If you are a brand new baby chick owner, or have raised baby chicks before, you may or may not have come across a fun little symptom called Pasty Butt. This is my second go-around raising baby chicks and I had 4 baby chicks with it! What was going on? Here’s how to get rid of pasty butt in baby chicks.
Perhaps you were like me and frantically searching the internet for solutions on how to get rid of pasty butt. I didn’t want to read about the causes of pasty butt until I could figure out how to get rid of it first. So here is a quick run down of what pasty butt is:
A clump of poop stuck to a baby chick’s butt that needs to be immediately cleaned. Believe me, you’ll know it’s pasty butt once you’ve seen it.
How to Clean Pasty Butt
Calm down and don’t freak out. Cleaning pasty butt is very simple.
Get a drinking glass and fill it with luke-warm water (not hot water). Using soft cotton balls, dip the balls into the warm water and gently scrub the chick’s butt until the poop comes off. Be careful not to scrub too hard, as it can tear the chick’s skin. Take your time and be gentle.

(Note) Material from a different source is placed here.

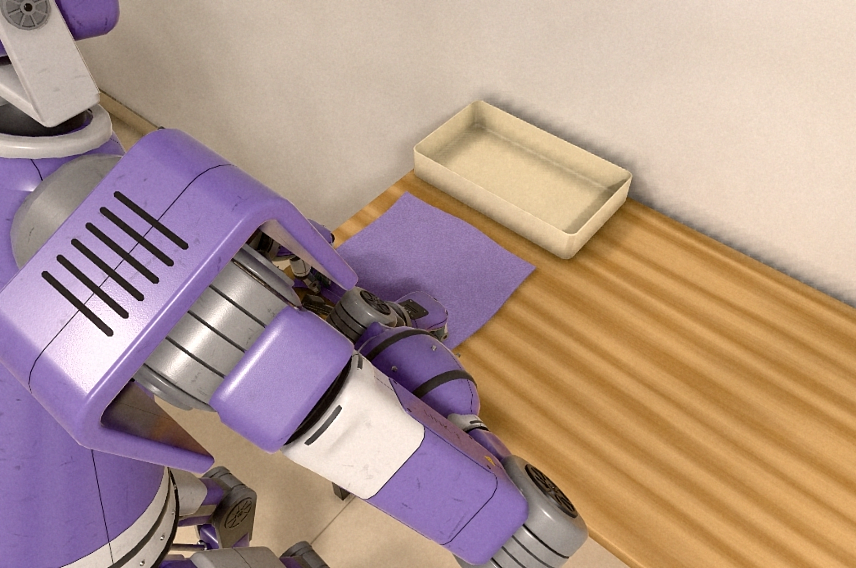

Using wet cotton balls concentrates the area of the chick that gets wet. This way, only the chick’s butt gets wet and the rest of her stays dry. Baby chicks need to stay warm, so the less wetness the better. Dry the chick’s bottom with a towel.

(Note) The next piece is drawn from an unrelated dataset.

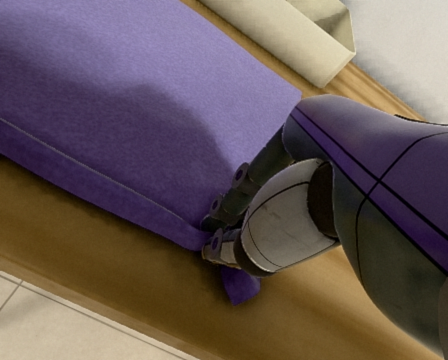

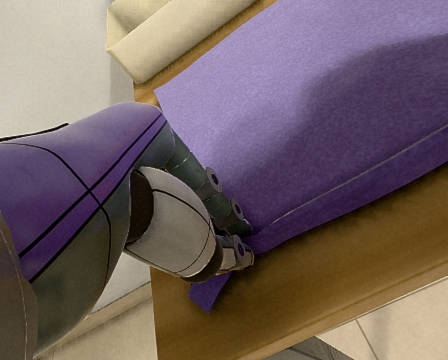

If you want, put Vaseline on the chick’s bottom to keep the poop from sticking again.
Another way to clean pasty butt is to put the baby chick’s behind under warm running water and gently scrub the poop off. Once the poop is gone, use a hair dryer to dry the chick’s behind.
Personally, I think this method gets the chick too wet. I found that Method One worked the best for me.

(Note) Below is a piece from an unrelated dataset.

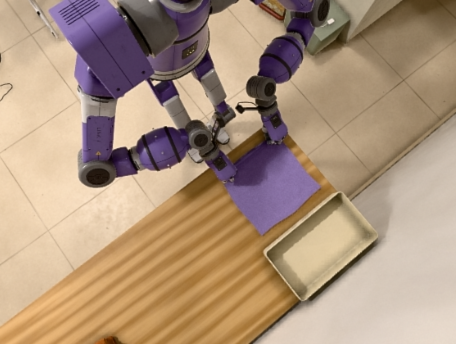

Yes, the chicks are going to cry because you are scrubbing their behinds. But you are their momma (or dadda) and just like a human baby will cry when it’s getting it’s butt wiped, your baby chick needs the same attention. Don’t worry, as you soon as you put them back into the brooder, they forget all about it and move on with their little lives.
Why is it crucial to take care of pasty butt?
Pasty butt in baby chicks, if not taken care of immediately, can cause the baby chick to die within one hour. This is a very serious thing.
Soft poop droppings stick to a baby chick’s vent, harden, and then seal the chick’s vent shut. The vent is the opening on the chick’s behind from which poop comes out and also where the egg comes out when the chick is grown. They have the same purpose.
If the pasty butt is not removed from the chick’s vent, it causes a blockage. The poop in the chick’s system backs up. And we all know that chicks poop A LOT. The back up of poop causes the chick to die.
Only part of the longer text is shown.